2.4 Une nouvelle paix, de nouveaux assassinats
Depuis novembre 1994, Amnesty International a recensé plus de 150 morts qui semblent être des assassinats à caractère politique, commis soit par des représentants du gouvernement, soit par des membres de l'UNITA. Dans la plupart des cas, l'Organisation dispose de peu de détails, et il est impossible de savoir qui est responsable. Nombre des allégations concernent des personnes qui ont été tuées après être passées d'une zone sous contrôle gouvernemental dans une zone aux mains de l'UNITA, ou vice-versa, et qui étaient soupçonnées d'espionnage ou de sympathie pour l'autre camp. La Commission conjointe chargée d'appliquer les accords de paix n'a pas été capable de prendre les mesures appropriées pour que les violations des dispositions du Protocole de Lusaka relatives aux droits de l'homme fassent l'objet d'enquêtes approfondies, et que les responsables soient traduits en justice.

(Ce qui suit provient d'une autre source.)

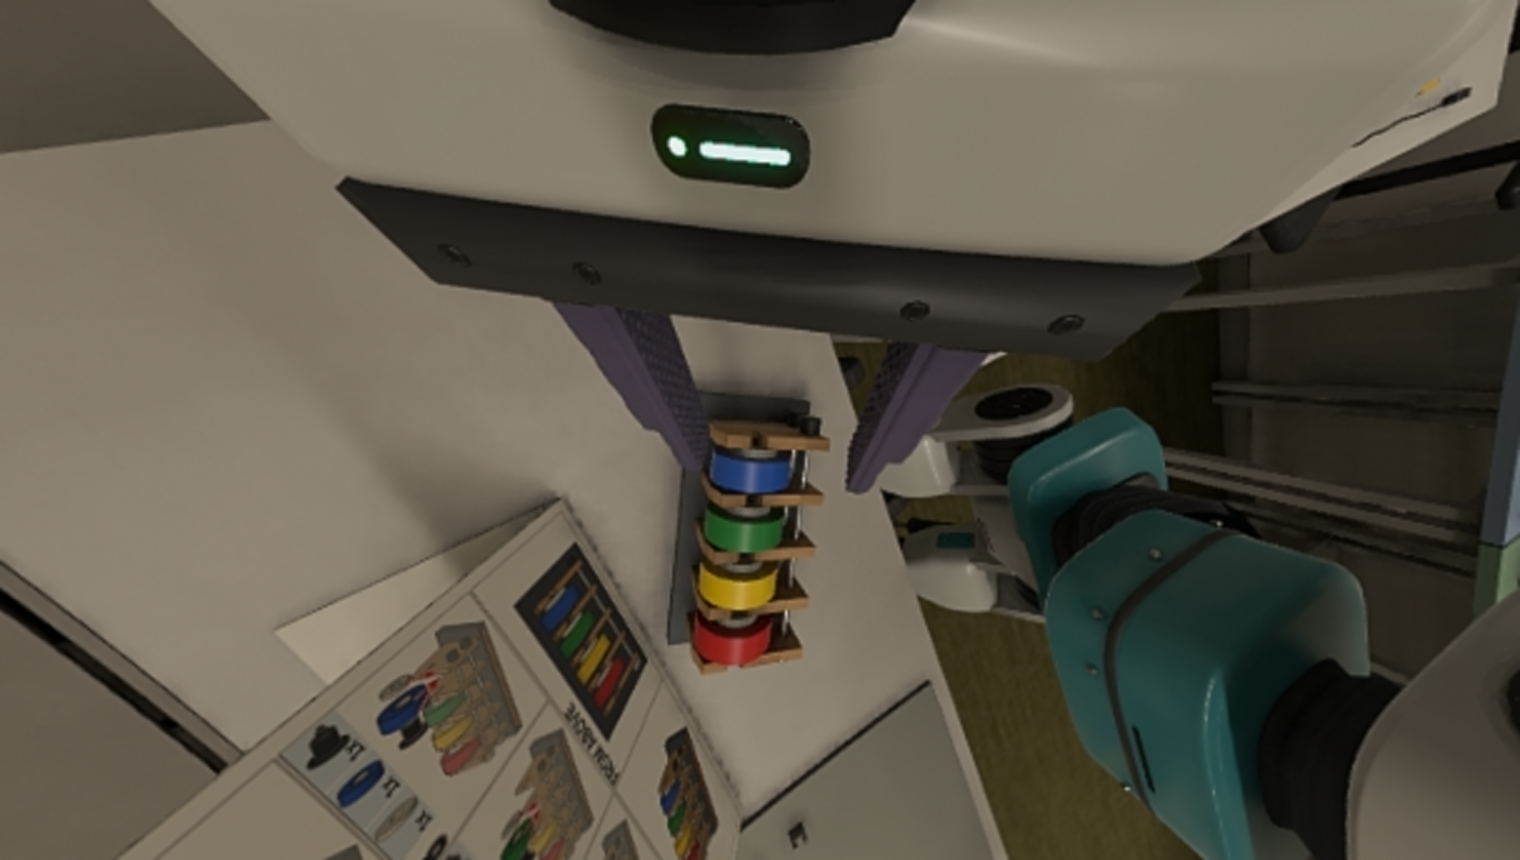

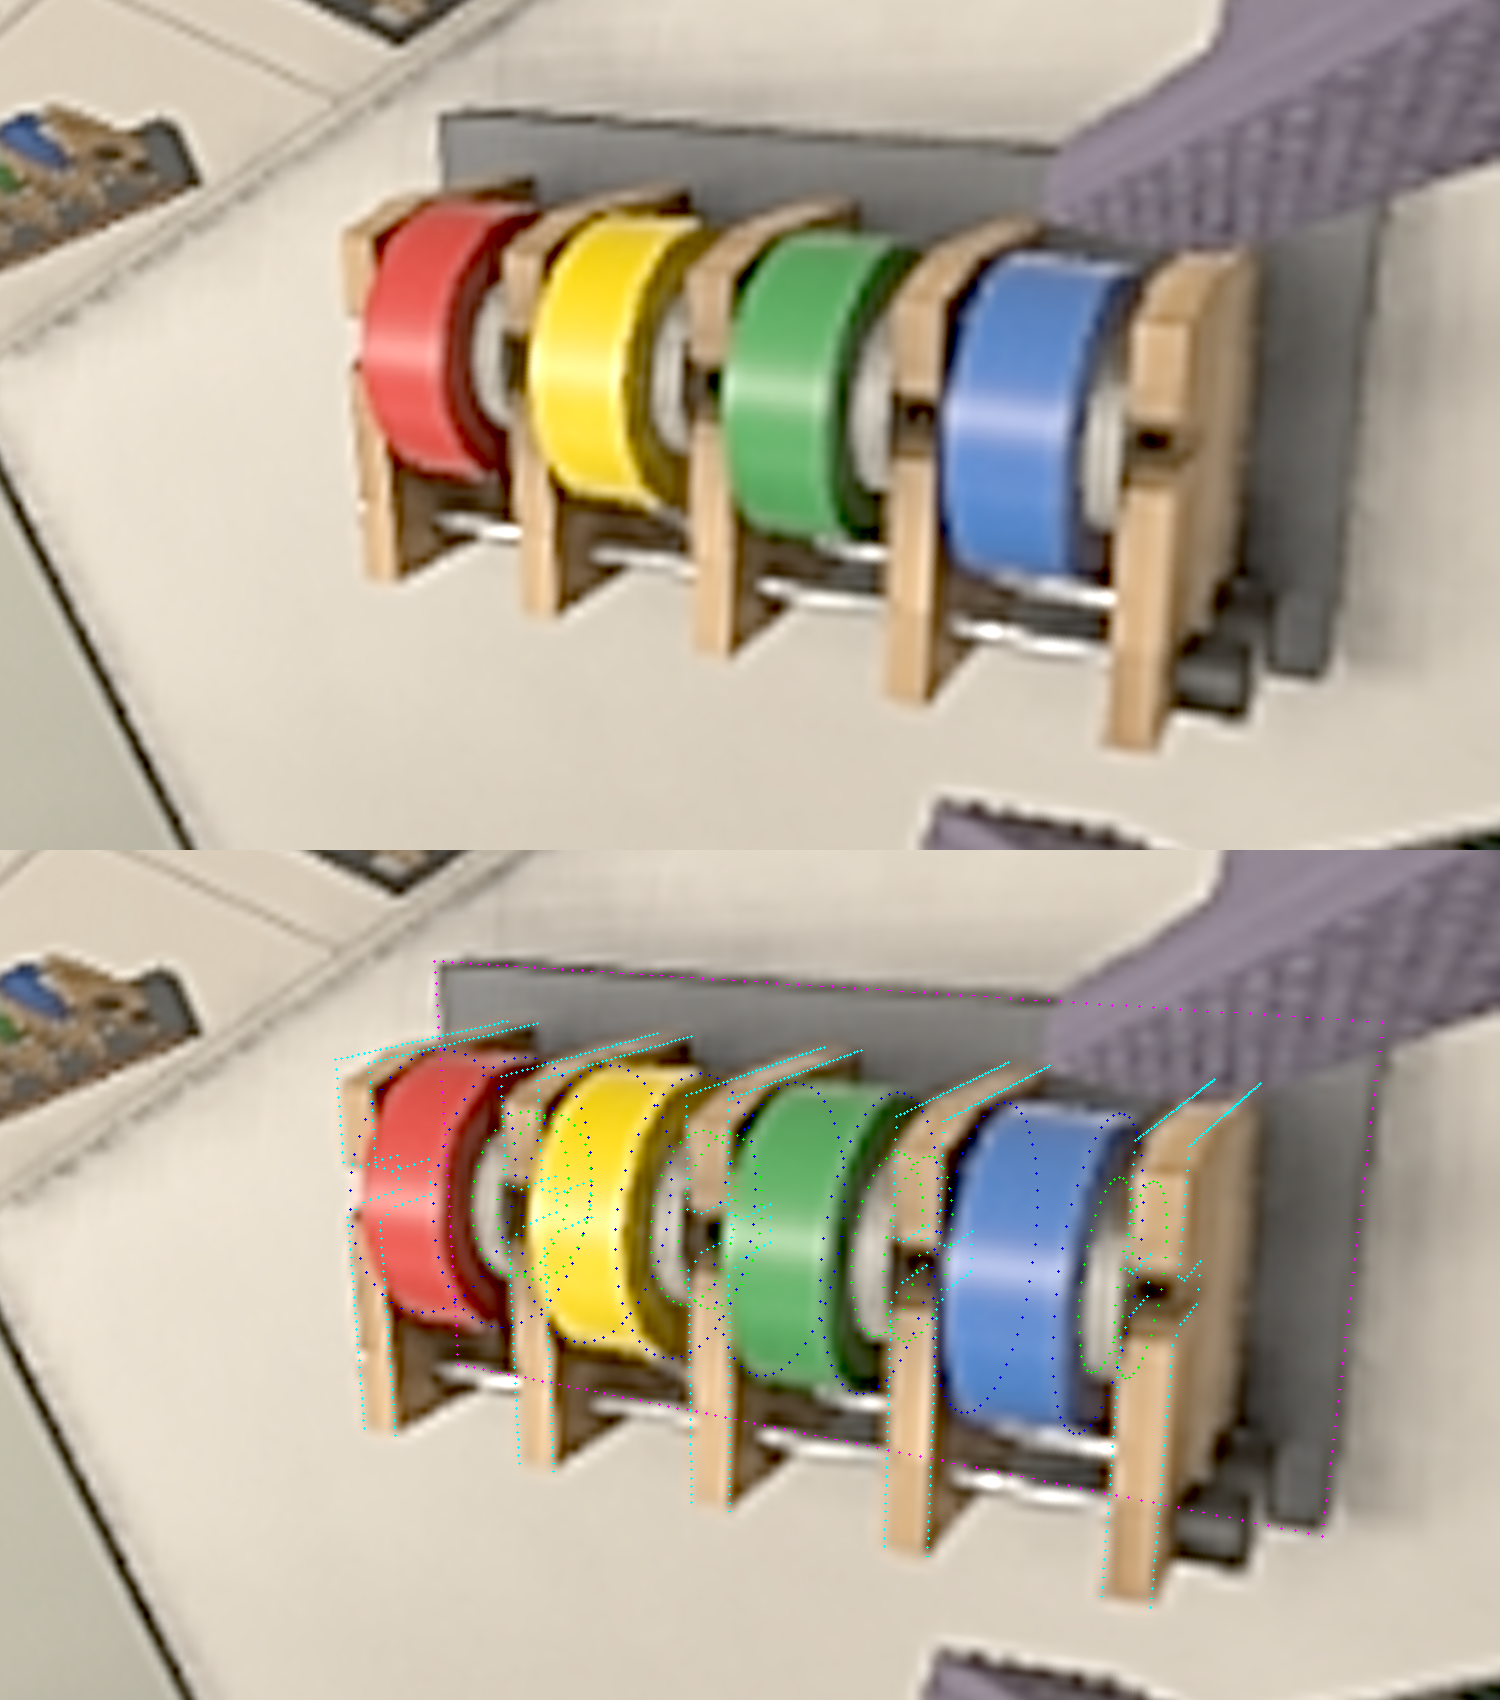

« La situation [en Angola] demeure un sujet de grave préoccupation, en raison notamment des allégations concernant l'exécution extrajudiciaire, sommaire ou arbitraire de civils non armés, ainsi que de journalistes. Le rapporteur spécial souhaite qu'une attention plus soutenue soit accordée aux droits de l'homme dans le cadre du processus de paix. »
Conclusions du rapporteur spécial sur les exécutions extrajudiciaires, sommaires ou arbitraires, juillet 1996. (Traduction non officielle)
Ricardo Mello, directeur d'un petit bulletin indépendant, Imparcial Fax, a été tué d'une balle dans la poitrine tirée à bout portant alors qu'il montait l'escalier de son appartement de Luanda, au matin du 18 janvier 1995. Il avait critiqué la corruption régnant au sein de la police et de l'armée, et faisait l'objet de plusieurs poursuites judiciaires pour des articles qu'il avait publiés. Il avait souvent reçu des menaces de mort anonymes. Les conclusions de l'enquête policière sur sa mort n'ont pas encore été rendues publiques.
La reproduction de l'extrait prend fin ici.